The person who wrote this definitely could have meant "social power gets the goods". But they just as easily could have thought that the use of direct action, the tactic itself, is the essense of what makes an action effective. Those who think that direct action is what brings about victories are often confused, annoyed, or frustrated when it fails to do so. It is important to move beyond simplistic slogans like this, and especially dogma around everything from direct action and voting, to issues of state power and reform struggles. Without breaking through these simplistic concepts, we will be ill-equipped to maximize our chances of success and effectively analyze our failures and setbacks.

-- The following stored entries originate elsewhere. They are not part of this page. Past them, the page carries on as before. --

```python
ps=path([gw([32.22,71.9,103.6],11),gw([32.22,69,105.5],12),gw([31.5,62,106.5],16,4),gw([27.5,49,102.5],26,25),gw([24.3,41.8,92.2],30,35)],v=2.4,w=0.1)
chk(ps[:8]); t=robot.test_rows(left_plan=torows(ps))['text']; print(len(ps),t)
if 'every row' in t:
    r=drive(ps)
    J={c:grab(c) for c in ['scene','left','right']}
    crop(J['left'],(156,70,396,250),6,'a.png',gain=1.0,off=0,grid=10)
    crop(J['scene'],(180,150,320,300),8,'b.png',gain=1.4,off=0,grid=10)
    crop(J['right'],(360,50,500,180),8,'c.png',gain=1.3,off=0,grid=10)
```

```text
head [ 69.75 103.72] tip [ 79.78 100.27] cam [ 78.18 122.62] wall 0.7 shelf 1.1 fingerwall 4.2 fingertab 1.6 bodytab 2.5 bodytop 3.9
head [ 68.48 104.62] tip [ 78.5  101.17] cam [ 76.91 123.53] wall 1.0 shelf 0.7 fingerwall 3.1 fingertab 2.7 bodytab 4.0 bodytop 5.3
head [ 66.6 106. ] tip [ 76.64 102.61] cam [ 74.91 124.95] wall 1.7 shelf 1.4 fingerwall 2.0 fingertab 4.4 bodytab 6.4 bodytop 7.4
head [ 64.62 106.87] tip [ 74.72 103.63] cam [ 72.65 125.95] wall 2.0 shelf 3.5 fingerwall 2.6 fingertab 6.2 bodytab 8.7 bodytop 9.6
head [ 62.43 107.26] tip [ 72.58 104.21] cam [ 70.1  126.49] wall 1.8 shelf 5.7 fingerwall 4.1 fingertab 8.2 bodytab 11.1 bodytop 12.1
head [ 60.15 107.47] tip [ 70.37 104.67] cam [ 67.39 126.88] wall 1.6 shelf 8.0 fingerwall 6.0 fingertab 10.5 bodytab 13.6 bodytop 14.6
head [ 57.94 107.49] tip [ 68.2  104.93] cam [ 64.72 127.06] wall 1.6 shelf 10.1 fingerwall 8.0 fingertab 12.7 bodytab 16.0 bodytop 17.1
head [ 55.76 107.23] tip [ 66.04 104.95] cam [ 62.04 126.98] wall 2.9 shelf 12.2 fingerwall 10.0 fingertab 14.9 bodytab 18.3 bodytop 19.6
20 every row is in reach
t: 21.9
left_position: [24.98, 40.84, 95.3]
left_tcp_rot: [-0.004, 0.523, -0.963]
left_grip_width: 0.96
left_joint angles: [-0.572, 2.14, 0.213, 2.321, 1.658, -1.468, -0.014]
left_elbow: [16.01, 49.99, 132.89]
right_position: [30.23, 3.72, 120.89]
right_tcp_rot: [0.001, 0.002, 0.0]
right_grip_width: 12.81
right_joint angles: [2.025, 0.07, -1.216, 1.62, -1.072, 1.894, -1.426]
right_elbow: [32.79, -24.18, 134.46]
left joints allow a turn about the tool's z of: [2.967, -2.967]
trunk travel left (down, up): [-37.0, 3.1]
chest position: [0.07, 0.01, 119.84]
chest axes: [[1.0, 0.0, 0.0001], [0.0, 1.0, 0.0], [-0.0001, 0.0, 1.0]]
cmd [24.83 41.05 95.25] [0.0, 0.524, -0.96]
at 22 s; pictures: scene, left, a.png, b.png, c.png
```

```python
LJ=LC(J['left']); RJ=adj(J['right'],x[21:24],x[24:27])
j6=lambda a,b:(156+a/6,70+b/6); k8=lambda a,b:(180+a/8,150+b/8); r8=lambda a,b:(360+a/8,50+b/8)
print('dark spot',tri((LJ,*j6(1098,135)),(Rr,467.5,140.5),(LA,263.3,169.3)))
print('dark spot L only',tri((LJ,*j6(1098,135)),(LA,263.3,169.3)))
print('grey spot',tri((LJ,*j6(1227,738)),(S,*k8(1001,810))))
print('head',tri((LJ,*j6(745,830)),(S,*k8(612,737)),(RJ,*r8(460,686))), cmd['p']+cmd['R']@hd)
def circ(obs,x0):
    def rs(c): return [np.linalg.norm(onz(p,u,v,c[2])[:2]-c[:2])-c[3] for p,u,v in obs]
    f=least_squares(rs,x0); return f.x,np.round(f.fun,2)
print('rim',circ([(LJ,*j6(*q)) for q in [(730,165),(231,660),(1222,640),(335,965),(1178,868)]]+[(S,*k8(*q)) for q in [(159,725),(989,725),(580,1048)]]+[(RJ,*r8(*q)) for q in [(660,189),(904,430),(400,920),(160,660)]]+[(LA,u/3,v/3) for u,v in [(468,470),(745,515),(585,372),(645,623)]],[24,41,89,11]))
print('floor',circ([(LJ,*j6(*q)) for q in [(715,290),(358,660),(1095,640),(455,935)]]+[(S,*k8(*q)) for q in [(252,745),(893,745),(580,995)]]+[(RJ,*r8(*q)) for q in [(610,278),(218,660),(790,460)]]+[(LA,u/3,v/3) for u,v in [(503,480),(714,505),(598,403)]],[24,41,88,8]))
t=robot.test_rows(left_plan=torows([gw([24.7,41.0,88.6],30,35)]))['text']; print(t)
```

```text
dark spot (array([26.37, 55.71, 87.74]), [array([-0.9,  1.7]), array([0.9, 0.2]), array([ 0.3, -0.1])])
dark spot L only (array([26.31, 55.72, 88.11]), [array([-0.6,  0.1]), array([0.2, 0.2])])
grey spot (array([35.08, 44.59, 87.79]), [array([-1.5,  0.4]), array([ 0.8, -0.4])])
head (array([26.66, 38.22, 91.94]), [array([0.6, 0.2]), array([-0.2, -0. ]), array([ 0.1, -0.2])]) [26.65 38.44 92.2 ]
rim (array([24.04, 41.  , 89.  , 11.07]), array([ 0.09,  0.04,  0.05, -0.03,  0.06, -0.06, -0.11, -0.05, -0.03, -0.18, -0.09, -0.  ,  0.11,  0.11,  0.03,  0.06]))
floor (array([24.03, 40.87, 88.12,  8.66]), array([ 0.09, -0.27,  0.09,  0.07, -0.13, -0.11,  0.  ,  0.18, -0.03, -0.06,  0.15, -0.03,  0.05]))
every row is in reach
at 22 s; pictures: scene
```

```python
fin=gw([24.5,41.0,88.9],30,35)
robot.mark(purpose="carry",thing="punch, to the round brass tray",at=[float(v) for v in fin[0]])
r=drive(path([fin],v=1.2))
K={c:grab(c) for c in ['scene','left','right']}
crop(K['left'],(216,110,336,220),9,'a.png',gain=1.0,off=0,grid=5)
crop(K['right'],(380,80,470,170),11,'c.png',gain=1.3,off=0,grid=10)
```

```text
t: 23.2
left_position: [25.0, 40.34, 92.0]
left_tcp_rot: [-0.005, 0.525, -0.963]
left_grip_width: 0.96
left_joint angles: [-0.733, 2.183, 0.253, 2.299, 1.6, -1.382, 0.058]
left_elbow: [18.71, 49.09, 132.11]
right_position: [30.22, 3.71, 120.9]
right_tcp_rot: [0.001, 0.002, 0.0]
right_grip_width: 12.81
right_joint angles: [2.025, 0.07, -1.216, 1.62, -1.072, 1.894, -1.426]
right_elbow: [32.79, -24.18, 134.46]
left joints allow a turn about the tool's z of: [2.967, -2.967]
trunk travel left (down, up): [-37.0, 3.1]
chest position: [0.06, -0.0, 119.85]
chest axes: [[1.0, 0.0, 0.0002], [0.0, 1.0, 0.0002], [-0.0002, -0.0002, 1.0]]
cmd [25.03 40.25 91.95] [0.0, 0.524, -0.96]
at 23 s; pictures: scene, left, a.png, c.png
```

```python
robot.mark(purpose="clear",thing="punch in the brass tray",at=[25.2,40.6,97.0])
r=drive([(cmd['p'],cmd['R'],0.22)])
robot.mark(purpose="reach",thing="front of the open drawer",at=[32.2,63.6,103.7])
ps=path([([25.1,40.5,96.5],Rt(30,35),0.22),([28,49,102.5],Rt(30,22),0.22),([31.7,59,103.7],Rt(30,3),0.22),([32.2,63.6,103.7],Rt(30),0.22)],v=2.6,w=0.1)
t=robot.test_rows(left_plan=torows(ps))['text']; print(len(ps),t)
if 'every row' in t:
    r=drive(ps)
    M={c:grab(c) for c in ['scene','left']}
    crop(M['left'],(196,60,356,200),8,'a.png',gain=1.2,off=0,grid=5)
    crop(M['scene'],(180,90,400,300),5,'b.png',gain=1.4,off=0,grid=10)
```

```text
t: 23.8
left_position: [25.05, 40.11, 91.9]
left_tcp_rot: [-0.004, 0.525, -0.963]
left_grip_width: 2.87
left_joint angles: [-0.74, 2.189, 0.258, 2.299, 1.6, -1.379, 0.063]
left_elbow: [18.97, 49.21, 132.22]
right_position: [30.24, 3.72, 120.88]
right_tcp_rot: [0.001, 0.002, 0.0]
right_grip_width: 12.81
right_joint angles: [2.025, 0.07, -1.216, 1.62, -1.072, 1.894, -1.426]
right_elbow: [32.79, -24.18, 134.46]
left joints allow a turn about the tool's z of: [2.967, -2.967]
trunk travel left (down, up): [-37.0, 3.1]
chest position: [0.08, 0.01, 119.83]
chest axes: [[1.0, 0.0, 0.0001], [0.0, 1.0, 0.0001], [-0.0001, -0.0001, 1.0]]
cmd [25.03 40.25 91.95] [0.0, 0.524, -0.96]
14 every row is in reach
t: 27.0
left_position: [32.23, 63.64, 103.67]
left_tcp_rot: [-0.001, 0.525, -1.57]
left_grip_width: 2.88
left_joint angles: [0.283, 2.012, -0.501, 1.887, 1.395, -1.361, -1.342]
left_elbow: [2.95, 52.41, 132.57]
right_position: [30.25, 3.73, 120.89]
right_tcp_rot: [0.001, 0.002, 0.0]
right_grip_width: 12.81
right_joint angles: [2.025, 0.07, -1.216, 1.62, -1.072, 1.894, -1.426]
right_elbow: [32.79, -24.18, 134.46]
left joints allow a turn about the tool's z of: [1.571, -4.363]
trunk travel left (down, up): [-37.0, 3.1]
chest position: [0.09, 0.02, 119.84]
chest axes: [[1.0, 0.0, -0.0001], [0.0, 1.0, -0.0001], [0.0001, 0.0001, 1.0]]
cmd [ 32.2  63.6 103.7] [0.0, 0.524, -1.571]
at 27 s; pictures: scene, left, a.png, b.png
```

Most good organizers who use direct action as a tactic would agree that greater numbers and higher consciousness among participants will increase the likelihood of success. But unless a correct understanding of the nature of power is central to their "conceptual toolbox", they are less likely to convey the correct lessons to those they lead, or are more likely to convey them in a language which is misinterpreted by newer members. If the central slogan they use is "direct action gets the goods", and they have an implicit understanding that direct action works best with large numbers and with a high level of political unity, then they can be effective leaders. Unfortunately, their use of the term often gives newer members with an incoherent and/or poorly synthesized perspective on organizing, power, and action. Effective organizers would do well to say precisely what they mean: organizing that builds evermore social power is what "gets the goods", and direct action is often an extremely useful tactic in the context of an well-planned strategy. We should not elevate tactics to the level of strategy nor should we misattribute causal attributes (i.e. incorrectly attributing to the success of a campaign to direct action, compared to correctly attributing the success of a campaign to the organized social power of progressives who used direct action as part of an effective and well-planned strategy).

As more youth organizers correctly grasp the nature of power and strategy, our movement will flurish in ways previously unseen.

Yellow

By Brud, Eugene at Feb 20, 2009 00:54 AM

I think that's a good point. Direct action is a powerful tool. But if that tool isn't being used as part of a broader strategy, it runs the risk of being used ineffectively and even in a counterproductive manner. A strategy that takes into account education, protest, direct actions, coalition-building, etc. is one that can be effective at acheiving the goals of raising consciousness in larger numbers, increasing militancy, and raising the costs to those in power. Long-term strategy shouldn't get short shrift in the debate.